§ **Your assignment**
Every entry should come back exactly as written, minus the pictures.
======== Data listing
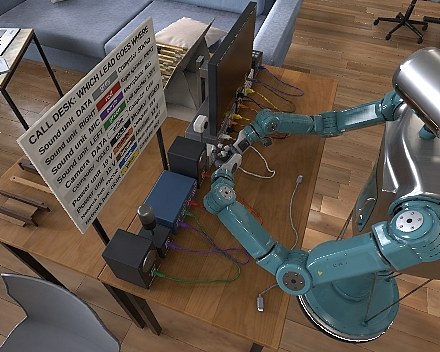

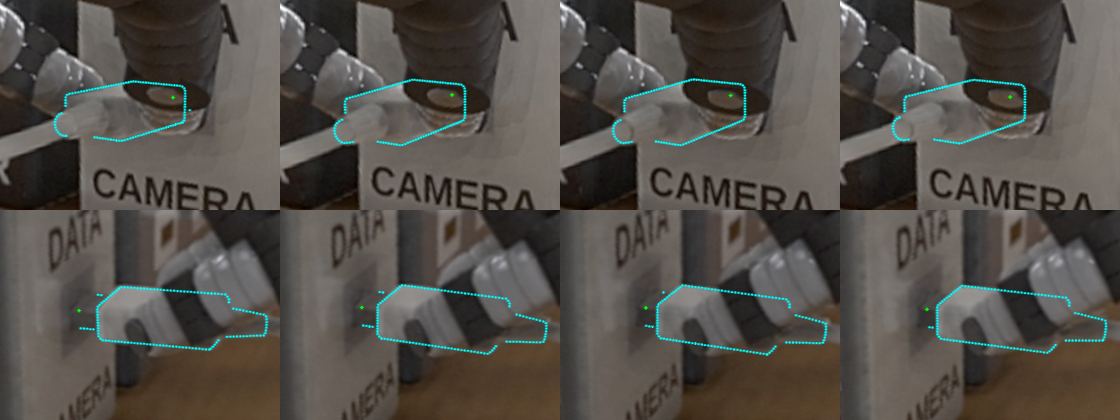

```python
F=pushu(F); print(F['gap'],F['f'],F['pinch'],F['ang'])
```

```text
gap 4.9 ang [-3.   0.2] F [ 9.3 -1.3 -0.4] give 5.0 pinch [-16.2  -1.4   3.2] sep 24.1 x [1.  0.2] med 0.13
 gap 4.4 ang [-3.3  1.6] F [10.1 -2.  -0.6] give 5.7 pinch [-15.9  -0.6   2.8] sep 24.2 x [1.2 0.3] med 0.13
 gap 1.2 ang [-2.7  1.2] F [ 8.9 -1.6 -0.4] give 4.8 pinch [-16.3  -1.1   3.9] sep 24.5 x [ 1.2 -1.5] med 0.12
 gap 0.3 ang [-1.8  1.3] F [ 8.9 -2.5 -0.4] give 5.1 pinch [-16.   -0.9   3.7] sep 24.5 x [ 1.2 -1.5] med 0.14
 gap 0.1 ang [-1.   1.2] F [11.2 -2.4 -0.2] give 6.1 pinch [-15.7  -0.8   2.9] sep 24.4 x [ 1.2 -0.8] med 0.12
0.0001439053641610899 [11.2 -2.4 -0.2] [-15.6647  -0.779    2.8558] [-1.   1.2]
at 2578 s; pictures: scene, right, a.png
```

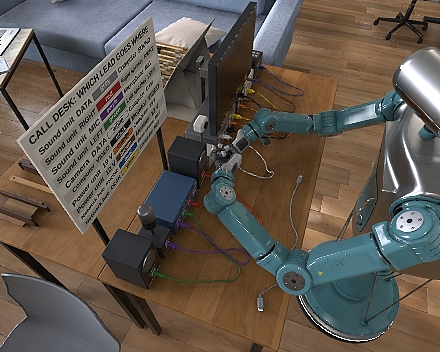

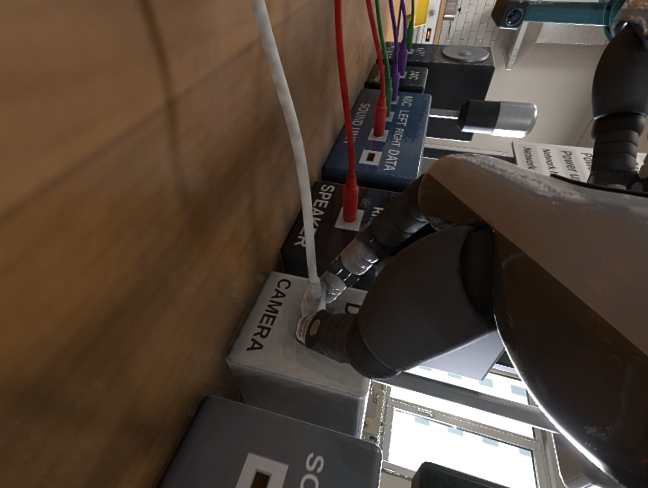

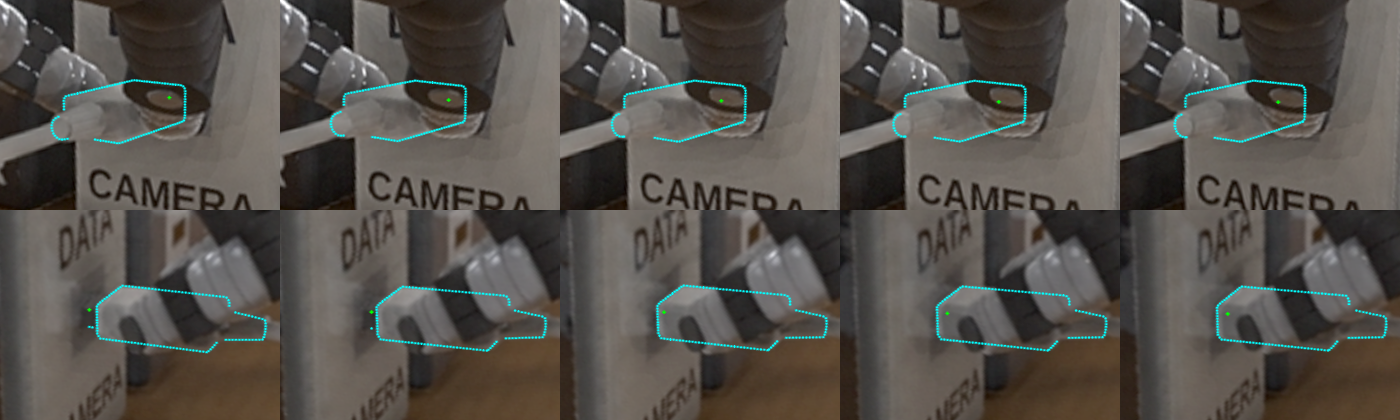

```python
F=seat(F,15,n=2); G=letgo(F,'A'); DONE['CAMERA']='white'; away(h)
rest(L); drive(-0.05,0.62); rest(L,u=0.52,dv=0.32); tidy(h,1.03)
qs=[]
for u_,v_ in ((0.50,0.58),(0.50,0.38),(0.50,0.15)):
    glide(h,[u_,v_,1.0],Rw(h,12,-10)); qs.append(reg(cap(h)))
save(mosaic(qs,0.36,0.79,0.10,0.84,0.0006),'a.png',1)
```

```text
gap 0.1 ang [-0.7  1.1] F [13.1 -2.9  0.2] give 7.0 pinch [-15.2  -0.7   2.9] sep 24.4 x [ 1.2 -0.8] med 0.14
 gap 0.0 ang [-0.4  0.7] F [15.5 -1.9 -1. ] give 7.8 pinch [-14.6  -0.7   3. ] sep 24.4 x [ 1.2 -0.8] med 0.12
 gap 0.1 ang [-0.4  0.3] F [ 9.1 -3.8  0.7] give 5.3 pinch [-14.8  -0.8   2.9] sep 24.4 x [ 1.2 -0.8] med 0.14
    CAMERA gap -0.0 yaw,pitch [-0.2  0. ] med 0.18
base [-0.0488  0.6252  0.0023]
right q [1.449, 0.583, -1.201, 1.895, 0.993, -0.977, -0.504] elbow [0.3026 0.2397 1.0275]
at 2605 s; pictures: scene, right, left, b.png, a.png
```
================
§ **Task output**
```python
F=pushu(F); print(F['gap'],F['f'],F['pinch'],F['ang'])
```

```text
gap 4.9 ang [-3.   0.2] F [ 9.3 -1.3 -0.4] give 5.0 pinch [-16.2  -1.4   3.2] sep 24.1 x [1.  0.2] med 0.13
 gap 4.4 ang [-3.3  1.6] F [10.1 -2.  -0.6] give 5.7 pinch [-15.9  -0.6   2.8] sep 24.2 x [1.2 0.3] med 0.13
 gap 1.2 ang [-2.7  1.2] F [ 8.9 -1.6 -0.4] give 4.8 pinch [-16.3  -1.1   3.9] sep 24.5 x [ 1.2 -1.5] med 0.12
 gap 0.3 ang [-1.8  1.3] F [ 8.9 -2.5 -0.4] give 5.1 pinch [-16.   -0.9   3.7] sep 24.5 x [ 1.2 -1.5] med 0.14
 gap 0.1 ang [-1.   1.2] F [11.2 -2.4 -0.2] give 6.1 pinch [-15.7  -0.8   2.9] sep 24.4 x [ 1.2 -0.8] med 0.12
0.0001439053641610899 [11.2 -2.4 -0.2] [-15.6647  -0.779    2.8558] [-1.   1.2]
at 2578 s; pictures: scene, right, a.png
```




```python
F=seat(F,15,n=2); G=letgo(F,'A'); DONE['CAMERA']='white'; away(h)
rest(L); drive(-0.05,0.62); rest(L,u=0.52,dv=0.32); tidy(h,1.03)
qs=[]
for u_,v_ in ((0.50,0.58),(0.50,0.38),(0.50,0.15)):
    glide(h,[u_,v_,1.0],Rw(h,12,-10)); qs.append(reg(cap(h)))
save(mosaic(qs,0.36,0.79,0.10,0.84,0.0006),'a.png',1)
```

```text
gap 0.1 ang [-0.7  1.1] F [13.1 -2.9  0.2] give 7.0 pinch [-15.2  -0.7   2.9] sep 24.4 x [ 1.2 -0.8] med 0.14
 gap 0.0 ang [-0.4  0.7] F [15.5 -1.9 -1. ] give 7.8 pinch [-14.6  -0.7   3. ] sep 24.4 x [ 1.2 -0.8] med 0.12
 gap 0.1 ang [-0.4  0.3] F [ 9.1 -3.8  0.7] give 5.3 pinch [-14.8  -0.8   2.9] sep 24.4 x [ 1.2 -0.8] med 0.14
    CAMERA gap -0.0 yaw,pitch [-0.2  0. ] med 0.18
base [-0.0488  0.6252  0.0023]
right q [1.449, 0.583, -1.201, 1.895, 0.993, -0.977, -0.504] elbow [0.3026 0.2397 1.0275]
at 2605 s; pictures: scene, right, left, b.png, a.png
```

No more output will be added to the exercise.